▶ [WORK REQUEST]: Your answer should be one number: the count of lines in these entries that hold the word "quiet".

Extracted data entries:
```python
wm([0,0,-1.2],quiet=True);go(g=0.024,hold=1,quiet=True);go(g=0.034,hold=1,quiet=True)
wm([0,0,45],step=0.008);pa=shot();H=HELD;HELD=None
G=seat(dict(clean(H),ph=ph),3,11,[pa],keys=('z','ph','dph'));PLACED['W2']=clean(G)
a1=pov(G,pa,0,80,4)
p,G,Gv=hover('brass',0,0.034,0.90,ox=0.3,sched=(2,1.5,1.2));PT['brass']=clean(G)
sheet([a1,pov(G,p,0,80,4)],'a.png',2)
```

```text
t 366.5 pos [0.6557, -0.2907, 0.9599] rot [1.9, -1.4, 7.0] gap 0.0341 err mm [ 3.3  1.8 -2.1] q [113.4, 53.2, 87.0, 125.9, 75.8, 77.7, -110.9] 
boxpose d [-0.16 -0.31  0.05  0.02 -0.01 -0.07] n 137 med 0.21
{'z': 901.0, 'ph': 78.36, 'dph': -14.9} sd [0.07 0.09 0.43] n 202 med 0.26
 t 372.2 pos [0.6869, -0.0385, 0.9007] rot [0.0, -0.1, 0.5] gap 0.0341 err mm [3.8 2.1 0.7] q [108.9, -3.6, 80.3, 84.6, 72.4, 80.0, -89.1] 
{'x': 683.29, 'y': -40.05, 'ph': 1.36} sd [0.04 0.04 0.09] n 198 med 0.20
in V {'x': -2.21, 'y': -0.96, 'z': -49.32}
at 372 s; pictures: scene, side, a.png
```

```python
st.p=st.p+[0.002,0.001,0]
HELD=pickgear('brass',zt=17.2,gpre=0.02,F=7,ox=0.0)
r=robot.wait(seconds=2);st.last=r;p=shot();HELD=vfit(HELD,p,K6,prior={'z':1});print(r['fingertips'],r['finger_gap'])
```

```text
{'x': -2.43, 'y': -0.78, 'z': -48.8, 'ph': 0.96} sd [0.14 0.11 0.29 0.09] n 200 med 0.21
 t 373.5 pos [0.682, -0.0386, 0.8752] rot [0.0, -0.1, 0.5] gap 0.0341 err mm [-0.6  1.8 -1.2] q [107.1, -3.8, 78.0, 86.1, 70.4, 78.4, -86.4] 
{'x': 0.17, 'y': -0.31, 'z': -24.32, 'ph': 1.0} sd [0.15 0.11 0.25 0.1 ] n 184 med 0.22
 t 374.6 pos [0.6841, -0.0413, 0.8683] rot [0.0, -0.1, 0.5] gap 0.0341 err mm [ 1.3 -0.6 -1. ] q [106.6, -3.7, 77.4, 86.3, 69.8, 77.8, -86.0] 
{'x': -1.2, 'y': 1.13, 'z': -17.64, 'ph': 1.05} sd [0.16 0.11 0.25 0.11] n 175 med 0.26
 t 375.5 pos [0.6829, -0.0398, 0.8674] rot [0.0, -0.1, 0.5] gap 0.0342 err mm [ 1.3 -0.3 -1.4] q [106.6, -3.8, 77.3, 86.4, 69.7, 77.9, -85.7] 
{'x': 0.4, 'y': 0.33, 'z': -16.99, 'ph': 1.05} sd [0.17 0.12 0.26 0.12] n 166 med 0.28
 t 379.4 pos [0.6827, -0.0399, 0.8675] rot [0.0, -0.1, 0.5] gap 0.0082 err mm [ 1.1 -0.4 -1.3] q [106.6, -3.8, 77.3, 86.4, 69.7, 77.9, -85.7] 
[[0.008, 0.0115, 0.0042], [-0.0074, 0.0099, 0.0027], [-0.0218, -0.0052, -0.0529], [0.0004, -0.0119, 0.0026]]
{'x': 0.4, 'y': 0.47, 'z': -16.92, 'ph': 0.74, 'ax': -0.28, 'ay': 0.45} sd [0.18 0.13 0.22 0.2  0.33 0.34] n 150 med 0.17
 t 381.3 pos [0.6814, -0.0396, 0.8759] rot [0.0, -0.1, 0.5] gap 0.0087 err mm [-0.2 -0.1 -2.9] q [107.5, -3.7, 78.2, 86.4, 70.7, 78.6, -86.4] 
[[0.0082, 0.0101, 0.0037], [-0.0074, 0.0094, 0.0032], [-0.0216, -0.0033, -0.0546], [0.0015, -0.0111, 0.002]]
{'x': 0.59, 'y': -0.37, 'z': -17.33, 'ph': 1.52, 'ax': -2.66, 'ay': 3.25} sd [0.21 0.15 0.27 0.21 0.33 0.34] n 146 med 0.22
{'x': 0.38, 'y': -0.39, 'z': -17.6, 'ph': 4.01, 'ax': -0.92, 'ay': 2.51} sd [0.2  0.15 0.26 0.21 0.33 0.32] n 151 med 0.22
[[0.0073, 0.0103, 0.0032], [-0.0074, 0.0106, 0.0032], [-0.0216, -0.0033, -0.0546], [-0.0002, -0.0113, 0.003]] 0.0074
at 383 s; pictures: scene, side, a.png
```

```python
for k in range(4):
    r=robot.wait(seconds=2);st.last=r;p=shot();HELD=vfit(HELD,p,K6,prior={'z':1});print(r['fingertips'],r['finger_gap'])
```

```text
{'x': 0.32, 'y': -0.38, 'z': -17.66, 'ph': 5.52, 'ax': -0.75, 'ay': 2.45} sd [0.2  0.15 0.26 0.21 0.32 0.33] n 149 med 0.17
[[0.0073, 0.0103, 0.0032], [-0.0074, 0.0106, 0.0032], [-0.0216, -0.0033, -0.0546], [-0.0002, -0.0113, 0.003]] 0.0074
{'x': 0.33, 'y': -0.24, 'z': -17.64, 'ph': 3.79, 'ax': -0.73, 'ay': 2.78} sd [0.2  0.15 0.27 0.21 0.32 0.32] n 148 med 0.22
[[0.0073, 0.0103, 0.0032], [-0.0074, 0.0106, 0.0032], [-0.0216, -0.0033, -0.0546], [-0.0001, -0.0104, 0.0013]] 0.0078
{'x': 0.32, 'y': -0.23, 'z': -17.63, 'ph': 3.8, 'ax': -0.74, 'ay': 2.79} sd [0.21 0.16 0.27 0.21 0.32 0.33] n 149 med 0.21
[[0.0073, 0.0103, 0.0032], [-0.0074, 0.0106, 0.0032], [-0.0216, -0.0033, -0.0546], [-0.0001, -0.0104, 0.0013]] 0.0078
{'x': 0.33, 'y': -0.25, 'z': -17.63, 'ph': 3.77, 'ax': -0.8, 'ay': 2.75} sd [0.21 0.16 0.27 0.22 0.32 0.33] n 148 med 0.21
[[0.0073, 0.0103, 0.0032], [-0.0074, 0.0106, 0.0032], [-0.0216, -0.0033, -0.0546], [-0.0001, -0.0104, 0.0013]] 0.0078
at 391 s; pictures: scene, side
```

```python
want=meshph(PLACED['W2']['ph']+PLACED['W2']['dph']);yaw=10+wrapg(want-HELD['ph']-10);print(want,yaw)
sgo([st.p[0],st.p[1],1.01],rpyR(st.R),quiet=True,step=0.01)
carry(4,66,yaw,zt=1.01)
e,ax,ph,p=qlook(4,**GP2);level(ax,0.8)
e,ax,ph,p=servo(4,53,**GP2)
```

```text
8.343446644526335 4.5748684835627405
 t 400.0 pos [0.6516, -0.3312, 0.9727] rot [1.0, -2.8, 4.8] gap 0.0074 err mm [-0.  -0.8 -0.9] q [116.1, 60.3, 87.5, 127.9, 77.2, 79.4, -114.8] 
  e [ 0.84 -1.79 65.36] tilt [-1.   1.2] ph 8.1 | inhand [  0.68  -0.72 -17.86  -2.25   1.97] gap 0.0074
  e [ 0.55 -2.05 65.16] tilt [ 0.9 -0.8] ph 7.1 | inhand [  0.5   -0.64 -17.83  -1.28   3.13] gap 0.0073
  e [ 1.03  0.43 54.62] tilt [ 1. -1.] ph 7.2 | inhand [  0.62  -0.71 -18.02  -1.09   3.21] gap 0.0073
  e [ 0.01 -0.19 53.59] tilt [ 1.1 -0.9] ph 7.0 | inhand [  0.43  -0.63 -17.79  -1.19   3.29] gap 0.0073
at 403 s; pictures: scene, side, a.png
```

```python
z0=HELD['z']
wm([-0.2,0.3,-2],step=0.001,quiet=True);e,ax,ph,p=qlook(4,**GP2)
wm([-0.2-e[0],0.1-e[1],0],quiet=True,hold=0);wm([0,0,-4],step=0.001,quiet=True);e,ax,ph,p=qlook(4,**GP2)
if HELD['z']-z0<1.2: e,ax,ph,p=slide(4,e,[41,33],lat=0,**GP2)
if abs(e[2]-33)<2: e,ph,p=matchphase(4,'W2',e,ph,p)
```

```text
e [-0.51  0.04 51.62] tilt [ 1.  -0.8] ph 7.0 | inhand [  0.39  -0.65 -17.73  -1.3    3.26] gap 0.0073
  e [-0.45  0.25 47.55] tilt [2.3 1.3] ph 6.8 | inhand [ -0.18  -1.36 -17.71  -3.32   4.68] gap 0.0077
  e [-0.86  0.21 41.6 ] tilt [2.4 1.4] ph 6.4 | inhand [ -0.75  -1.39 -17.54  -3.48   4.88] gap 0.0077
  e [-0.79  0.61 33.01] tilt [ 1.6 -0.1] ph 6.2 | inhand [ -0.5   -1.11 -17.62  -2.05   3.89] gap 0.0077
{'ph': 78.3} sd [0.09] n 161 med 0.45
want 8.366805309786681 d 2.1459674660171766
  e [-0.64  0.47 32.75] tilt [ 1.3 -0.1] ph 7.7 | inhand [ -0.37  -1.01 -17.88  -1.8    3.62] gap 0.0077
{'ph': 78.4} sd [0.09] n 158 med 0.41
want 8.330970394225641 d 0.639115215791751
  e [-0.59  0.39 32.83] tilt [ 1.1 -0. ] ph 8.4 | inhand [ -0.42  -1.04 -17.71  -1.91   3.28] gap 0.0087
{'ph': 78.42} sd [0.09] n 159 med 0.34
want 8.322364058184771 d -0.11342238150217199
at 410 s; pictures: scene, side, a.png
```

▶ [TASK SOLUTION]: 4